2. An ocean liner is travelling \( 18 \mathrm{~km} / \mathrm{h} \) due south. A passenger on the deck walks toward the rear of the ship at \( 3.0 \mathrm{~m} / \mathrm{s} \).

To solve this problem, we need to determine the velocity of the passenger relative to the ground. We have two velocities to consider: 1. The velocity of the ocean liner, which is traveling due south at \( 18 \, \text{km/h} \). 2. The velocity of the passenger walking toward the rear of the ship at \( 3.0 \, \text{m/s} \). ### Step 1: Convert the speed of the ocean liner to the same units as the passenger's speed. The speed of the ocean liner is given in kilometers per hour (km/h), and we need to convert it to meters per second (m/s) for consistency.
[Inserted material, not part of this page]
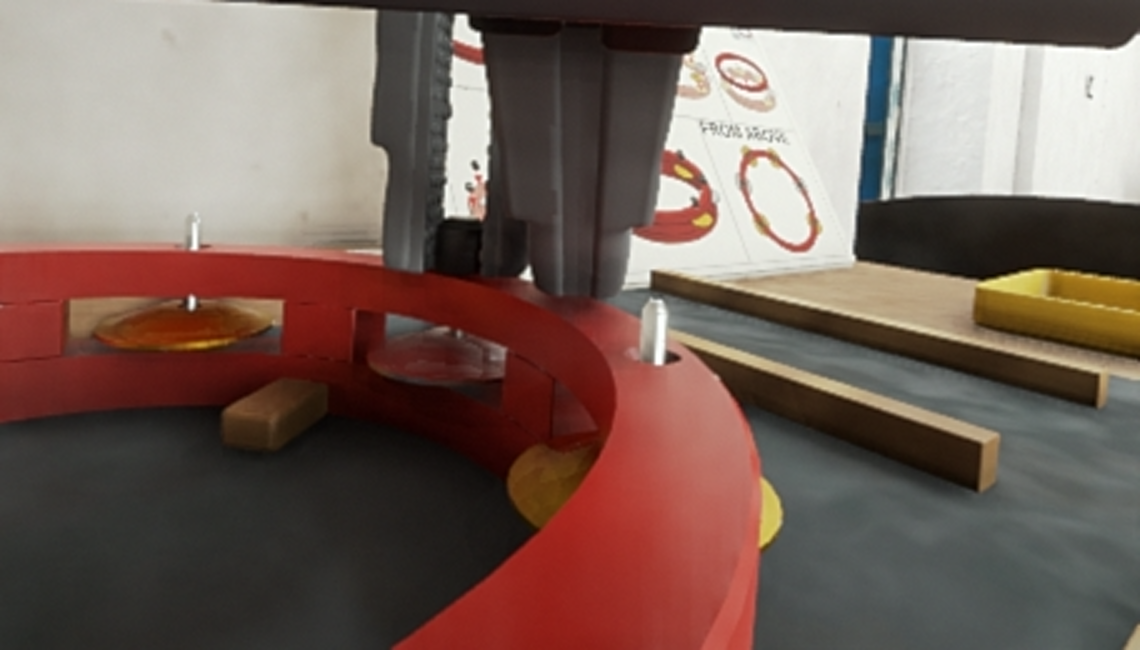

The conversion factor is: \[ 1 \, \text{km/h} = \frac{1000 \, \text{m}}{3600 \, \text{s}} = \frac{1}{3.6} \, \text{m/s} \] Now, we can convert \( 18 \, \text{km/h} \) to m/s: \[ v_{\text{liner}} = 18 \, \text{km/h} \times \frac{1}{3.6} \, \text{m/s} \approx 5 \, \text{m/s} \] ### Step 2: Determine the direction of the velocities. - The ocean liner is moving due south, which we can represent as a negative y-direction. - The passenger is walking toward the rear of the ship, which is also in the negative y-direction (since the ship is moving south). ### Step 3: Calculate the relative velocity of the passenger. The velocity of the passenger relative to the ground can be calculated by subtracting the passenger's speed from the liner's speed (both in the negative y-direction): \[ v_{\text{passenger, ground}} = v_{\text{liner}} - v_{\text{passenger}} = 5 \, \text{m/s} - 3.0 \, \text{m/s} = 2 \, \text{m/s} \] ### Conclusion The passenger's velocity relative to the ground is \( 2 \, \text{m/s} \) due south.